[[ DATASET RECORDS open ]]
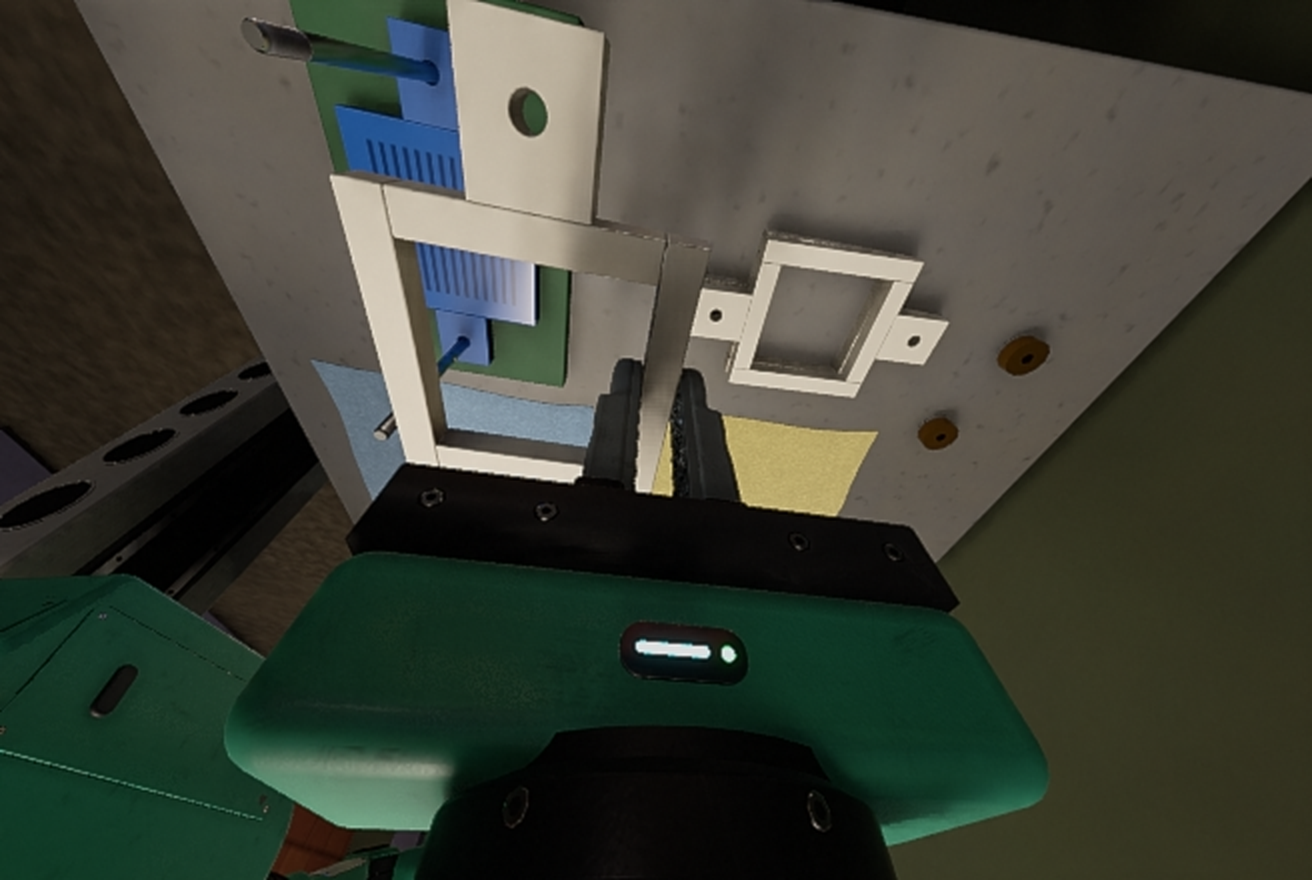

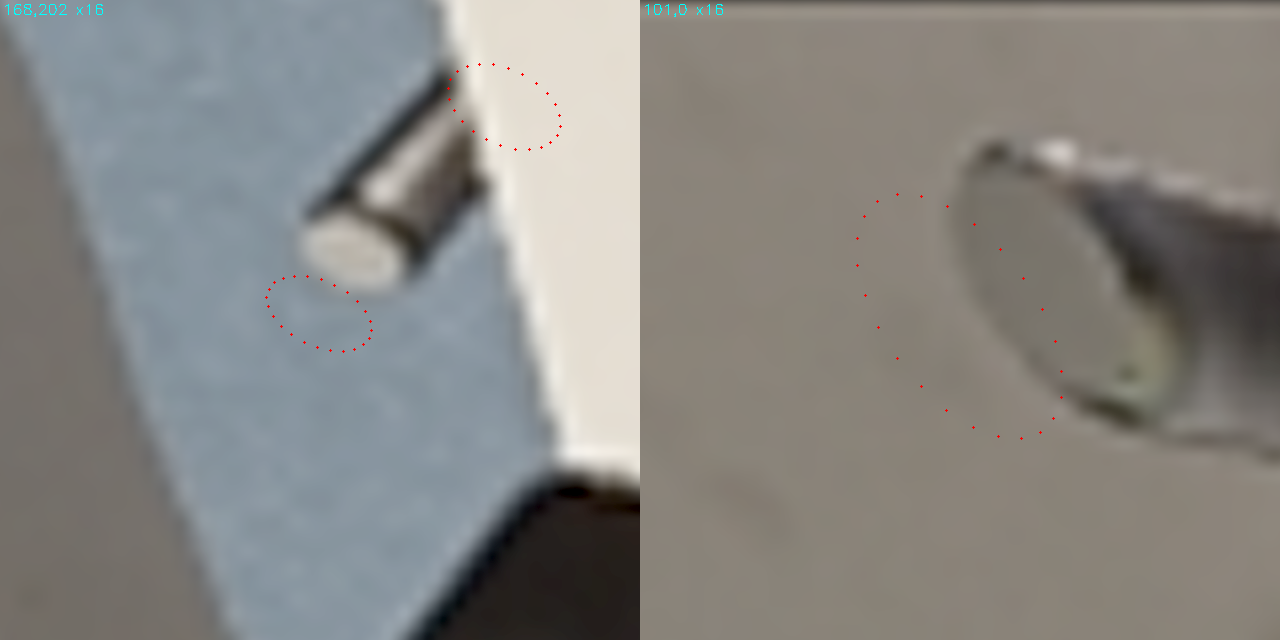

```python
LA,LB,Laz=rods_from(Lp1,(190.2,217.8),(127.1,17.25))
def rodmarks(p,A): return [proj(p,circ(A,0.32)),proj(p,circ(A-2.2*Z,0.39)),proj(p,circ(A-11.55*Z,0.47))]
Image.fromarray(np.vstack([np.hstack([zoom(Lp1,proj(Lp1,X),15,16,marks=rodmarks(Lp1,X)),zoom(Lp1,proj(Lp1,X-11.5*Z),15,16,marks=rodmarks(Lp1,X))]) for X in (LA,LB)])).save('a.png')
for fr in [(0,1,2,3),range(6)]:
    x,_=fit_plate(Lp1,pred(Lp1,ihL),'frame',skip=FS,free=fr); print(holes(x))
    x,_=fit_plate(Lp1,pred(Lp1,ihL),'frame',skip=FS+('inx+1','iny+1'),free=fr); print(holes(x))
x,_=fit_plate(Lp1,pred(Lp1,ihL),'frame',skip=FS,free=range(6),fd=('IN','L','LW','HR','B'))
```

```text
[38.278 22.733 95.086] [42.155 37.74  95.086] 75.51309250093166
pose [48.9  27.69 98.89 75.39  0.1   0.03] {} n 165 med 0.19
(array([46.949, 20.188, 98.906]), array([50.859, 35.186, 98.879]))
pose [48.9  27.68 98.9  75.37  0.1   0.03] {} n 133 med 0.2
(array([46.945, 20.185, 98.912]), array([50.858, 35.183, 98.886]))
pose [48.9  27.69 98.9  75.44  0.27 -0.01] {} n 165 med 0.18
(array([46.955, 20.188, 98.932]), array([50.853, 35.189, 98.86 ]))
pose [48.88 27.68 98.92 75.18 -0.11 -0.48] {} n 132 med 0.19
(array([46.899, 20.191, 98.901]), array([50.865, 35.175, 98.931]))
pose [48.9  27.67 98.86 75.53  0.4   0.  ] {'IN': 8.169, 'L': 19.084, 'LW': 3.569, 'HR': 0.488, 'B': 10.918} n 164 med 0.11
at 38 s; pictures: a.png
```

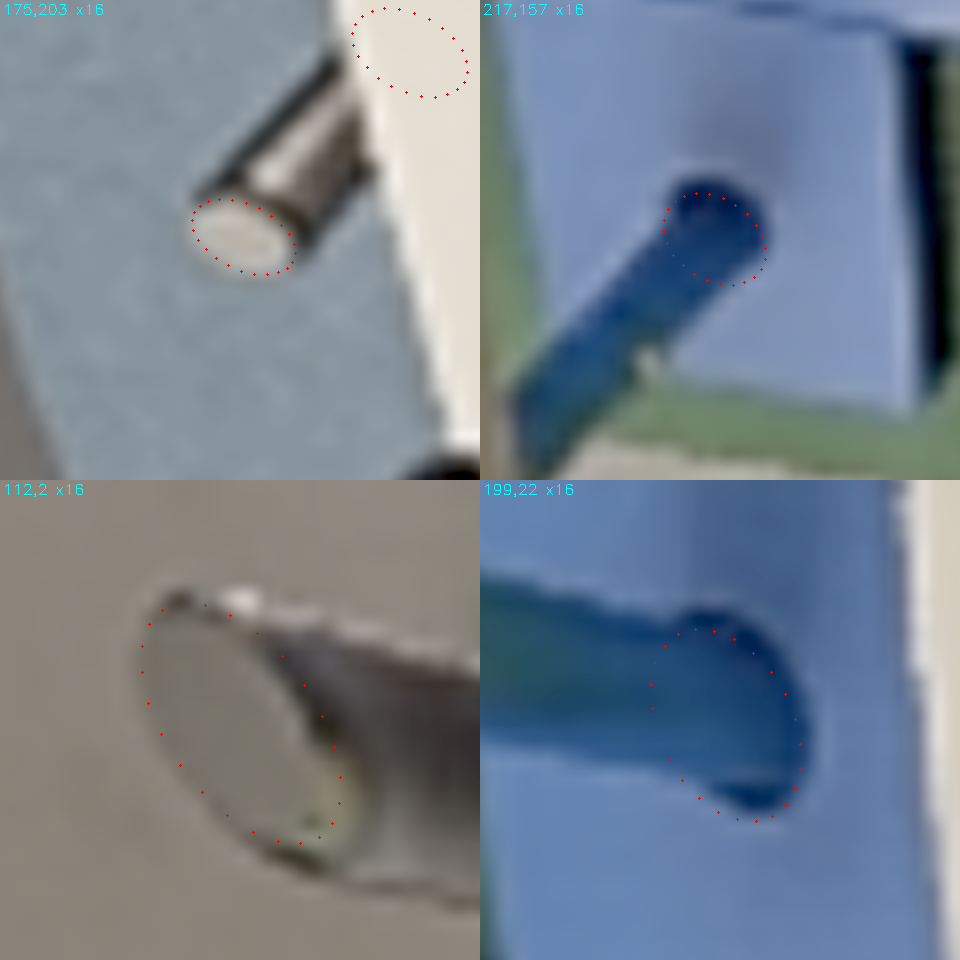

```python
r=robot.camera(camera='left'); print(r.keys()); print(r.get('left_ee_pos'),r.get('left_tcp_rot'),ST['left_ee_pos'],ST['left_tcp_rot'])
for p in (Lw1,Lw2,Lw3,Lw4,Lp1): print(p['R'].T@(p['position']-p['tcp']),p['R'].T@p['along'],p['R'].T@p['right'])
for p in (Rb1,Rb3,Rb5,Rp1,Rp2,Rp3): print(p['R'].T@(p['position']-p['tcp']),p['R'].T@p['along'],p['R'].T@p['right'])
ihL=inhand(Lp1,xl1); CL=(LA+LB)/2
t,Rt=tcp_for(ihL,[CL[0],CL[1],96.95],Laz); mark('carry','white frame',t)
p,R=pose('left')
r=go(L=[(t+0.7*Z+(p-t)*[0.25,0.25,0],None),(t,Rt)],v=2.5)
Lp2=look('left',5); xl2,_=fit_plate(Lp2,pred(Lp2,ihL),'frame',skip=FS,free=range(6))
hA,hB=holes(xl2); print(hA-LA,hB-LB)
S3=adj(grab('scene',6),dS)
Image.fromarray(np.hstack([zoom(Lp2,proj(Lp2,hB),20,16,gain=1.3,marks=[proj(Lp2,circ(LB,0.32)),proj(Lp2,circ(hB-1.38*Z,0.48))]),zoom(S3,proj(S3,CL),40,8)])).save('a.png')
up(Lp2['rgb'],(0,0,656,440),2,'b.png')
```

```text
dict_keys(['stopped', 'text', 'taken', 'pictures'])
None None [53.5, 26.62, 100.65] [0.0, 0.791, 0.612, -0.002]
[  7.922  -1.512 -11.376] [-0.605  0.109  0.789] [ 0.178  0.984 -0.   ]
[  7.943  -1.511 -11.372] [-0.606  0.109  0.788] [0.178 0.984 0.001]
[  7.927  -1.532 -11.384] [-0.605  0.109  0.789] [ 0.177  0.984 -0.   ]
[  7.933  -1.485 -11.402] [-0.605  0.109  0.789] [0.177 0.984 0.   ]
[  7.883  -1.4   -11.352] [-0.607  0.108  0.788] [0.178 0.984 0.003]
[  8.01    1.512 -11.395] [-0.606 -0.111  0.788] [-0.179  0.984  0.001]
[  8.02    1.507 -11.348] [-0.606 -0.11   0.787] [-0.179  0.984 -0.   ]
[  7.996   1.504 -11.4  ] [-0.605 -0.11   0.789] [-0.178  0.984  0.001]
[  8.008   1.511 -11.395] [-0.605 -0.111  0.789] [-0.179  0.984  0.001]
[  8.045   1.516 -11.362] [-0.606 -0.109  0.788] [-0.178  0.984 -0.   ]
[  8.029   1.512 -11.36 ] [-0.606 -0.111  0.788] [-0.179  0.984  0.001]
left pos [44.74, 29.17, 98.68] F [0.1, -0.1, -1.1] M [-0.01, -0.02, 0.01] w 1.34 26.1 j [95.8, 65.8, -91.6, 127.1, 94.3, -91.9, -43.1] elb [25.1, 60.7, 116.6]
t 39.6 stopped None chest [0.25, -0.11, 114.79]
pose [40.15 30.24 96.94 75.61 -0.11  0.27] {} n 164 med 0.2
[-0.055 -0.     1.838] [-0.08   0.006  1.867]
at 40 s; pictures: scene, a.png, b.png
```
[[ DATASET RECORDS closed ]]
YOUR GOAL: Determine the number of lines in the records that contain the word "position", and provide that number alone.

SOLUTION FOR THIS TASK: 2